Settlers: Victims or Villains?

Director’s note: Last week, this article published in the National Post made the rounds on social media. Some of us were dismayed by its arguments; a few found them appealing. My colleague and New Testament scholar Dr. Danny Zacharias wrote a response on Facebook. He gave his permission to reproduce it here as a guest blog. You can read an earlier and related MacRae Centre post on the issue of the Cornwallis statue here. Anyone interested in the history of Cornwallis in Mi’kma’ki should read We Were Not the Savages by Daniel Paul.

After seeing this article shared a few times on Facebook, and seeing that it is in the NationalPost, I wasn’t sure how to respond. But now that I’ve read it and calmed down, here is my take. I’m amazed at how eloquently someone was able to defend Cornwallis and sound so reasonable in doing so – it goes to show how powerfully persuasive writing can be. But in truth, it is quite appalling. This article is the equivalent of victim shaming in a sexual assault trial.
Here is what is so amazing about this article. It admits within it the well-documented payment for Indian-scalps that Cornwallis enacted. (Human Culling. HE CALLED FOR THE CULLING OF HUMAN BEINGS. Do you really want to defend a statue of a man like this?) It also ends with the historical reality that Cornwallis and the British won the victory through a huge force of arms and deported the Acadians. Yet somehow, the author almost manages to convince us that Cornwallis is the VICTIM — that guy who won the battle and occupied the land for the British, and deported the Acadians. That poor victim, he lost to the Mi’kmaw again, and it is the simple turning of public opinion today that has painted him as the bad guy.
So let’s make sure we have a few things straight, both in the present time and in past history. First, it is the Mi’kmaw leadership itself that asked for the statue not just to be removed, but to be preserved in a museum. It is this same leadership that spoke against the mob’s wishes to tear it down. They followed procedure. And yet this article’s author still seeks to paint them as the savage, defeating Cornwallis once again.

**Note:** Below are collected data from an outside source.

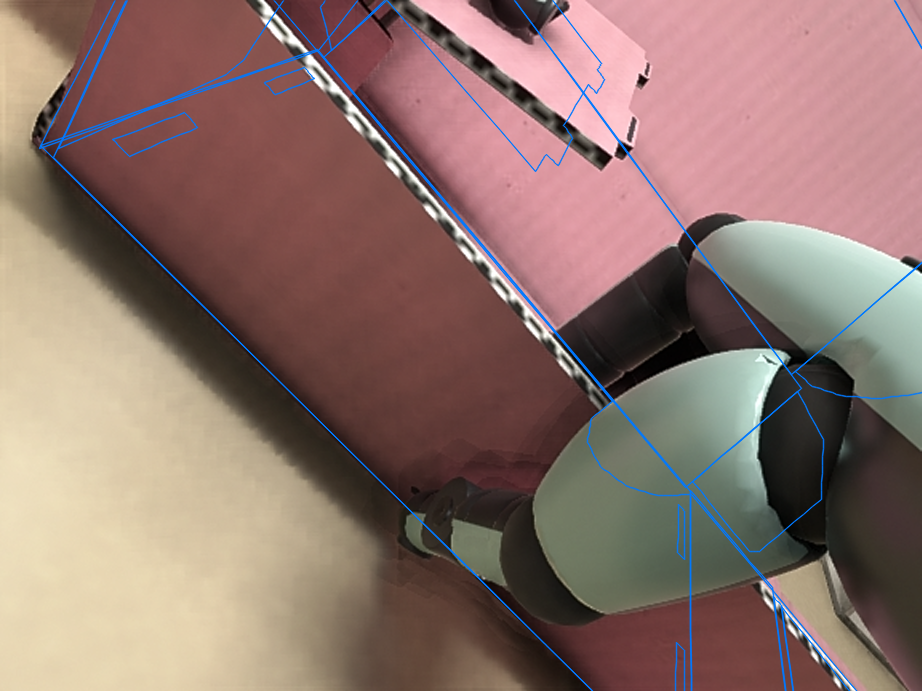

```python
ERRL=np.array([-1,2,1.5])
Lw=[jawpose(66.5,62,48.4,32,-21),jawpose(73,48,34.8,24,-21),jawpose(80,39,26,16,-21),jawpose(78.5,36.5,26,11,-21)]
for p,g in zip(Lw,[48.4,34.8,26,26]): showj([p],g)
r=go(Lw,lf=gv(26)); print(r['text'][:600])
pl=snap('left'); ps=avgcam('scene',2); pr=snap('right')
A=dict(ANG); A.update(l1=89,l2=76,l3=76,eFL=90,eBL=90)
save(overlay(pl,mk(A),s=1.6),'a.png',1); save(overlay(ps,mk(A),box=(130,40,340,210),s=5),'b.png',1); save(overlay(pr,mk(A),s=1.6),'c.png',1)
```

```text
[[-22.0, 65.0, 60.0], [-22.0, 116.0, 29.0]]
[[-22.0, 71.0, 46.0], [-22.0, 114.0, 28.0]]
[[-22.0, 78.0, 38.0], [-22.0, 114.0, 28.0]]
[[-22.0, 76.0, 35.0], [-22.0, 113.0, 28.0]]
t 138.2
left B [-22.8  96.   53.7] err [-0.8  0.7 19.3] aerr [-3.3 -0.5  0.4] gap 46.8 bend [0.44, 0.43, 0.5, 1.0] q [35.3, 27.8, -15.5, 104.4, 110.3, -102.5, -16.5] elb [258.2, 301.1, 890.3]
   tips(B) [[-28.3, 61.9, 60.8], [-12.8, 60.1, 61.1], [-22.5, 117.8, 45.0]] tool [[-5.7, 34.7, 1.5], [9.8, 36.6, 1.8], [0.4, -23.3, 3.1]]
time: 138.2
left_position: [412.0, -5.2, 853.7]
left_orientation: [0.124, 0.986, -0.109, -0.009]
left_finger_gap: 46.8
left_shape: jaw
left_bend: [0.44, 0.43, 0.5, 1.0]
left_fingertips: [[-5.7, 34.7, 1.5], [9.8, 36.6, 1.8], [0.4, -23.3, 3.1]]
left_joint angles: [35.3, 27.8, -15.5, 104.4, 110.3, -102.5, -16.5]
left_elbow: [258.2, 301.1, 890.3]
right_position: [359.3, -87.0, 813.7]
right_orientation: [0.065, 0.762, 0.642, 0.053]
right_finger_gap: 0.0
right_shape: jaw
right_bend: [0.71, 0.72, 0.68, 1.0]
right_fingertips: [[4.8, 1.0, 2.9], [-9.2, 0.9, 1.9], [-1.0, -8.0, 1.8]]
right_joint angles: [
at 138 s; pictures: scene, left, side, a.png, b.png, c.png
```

On to the history. The article does a good job to show the dynamics between the European, the French, and the Mi’kmaw – we should not caricature or simplify history, as it is always complex. Yet, conveniently lacking is the fact that HALIFAX WAS ALREADY MI’KMAW TERRITORY, WITH SETTLEMENTS! The narrative today, exemplified in this article, is that the British and French and Mi’kmaw were all jockeying together to settle some newly found land. No, the Mi’kmaw had settlements in the Halifax area already. And French settlements arose because historically the French often had better relations with the indigenous population. But it was the British who erected a walled city to declare the land for Britain, following the Doctrine of Discovery. And, just like you and I would today, the Mi’kmaw fought to reclaim their land with their closest ally.

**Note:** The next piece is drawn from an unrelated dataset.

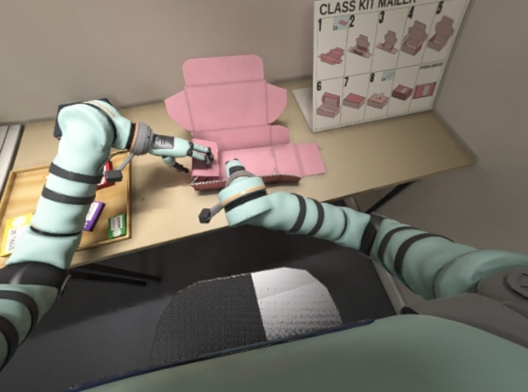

We are still as a country in the midst of truth and reconciliation. Truth first. We should not brush lightly over facts like this article does, and lightly pass by the call to cull human beings, or simply disregard the fact that the land was occupied. Indigenous people are not asking Nova Scotians to forget Cornwallis. Their connection to land makes it hard to forget him. While we all sit cozy, they still live with the effects of displacement and dispossession. They are simply asking that in the spirit of truth and reconciliation, we not celebrate and memorialize him in our shared public spaces. Why is this so difficult?
What motivates us to argue and complain in defense of a statue that most of us rarely ever see? Perhaps, just perhaps, it is because we are being asked to reconsider some assumptions that we have held a long time. The uncomfortable truth that we live in a colonized country. That we/our parents/our grandparents sat idly by, perhaps even in approval, as children were ripped from their homes (doubly shameful for Christians and especially Baptists with a strong polity of separation of church and state). That land we are living on or grew up on may have actually been stolen from people that were found to be inconvenient. To recognize that much of what makes our country great was at the terrible expense of others, with terrible conditions still persisting for some of those same people.

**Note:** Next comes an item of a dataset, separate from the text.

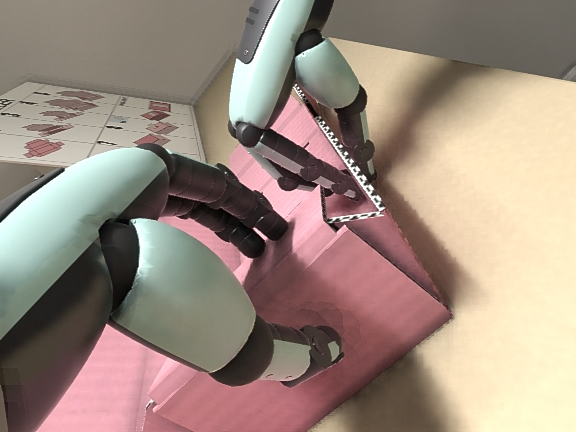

But the truth also sets us free. Free to respond in a good way. Free to confess corporately. To repent to our Creator on behalf of our ancestors and ourselves. And free to seek understanding, seek justice on behalf of those still systemically oppressed in our country, and free to reach out and seek peace and friendship. None of these good decisions that seek justice, peace, and relationship — the very things that beat deep in the heart of God — will be brought forth when we try to revise history, defend human scalpers, and spend more time thinking about a monument than on issues that are affecting the lives of indigenous children today.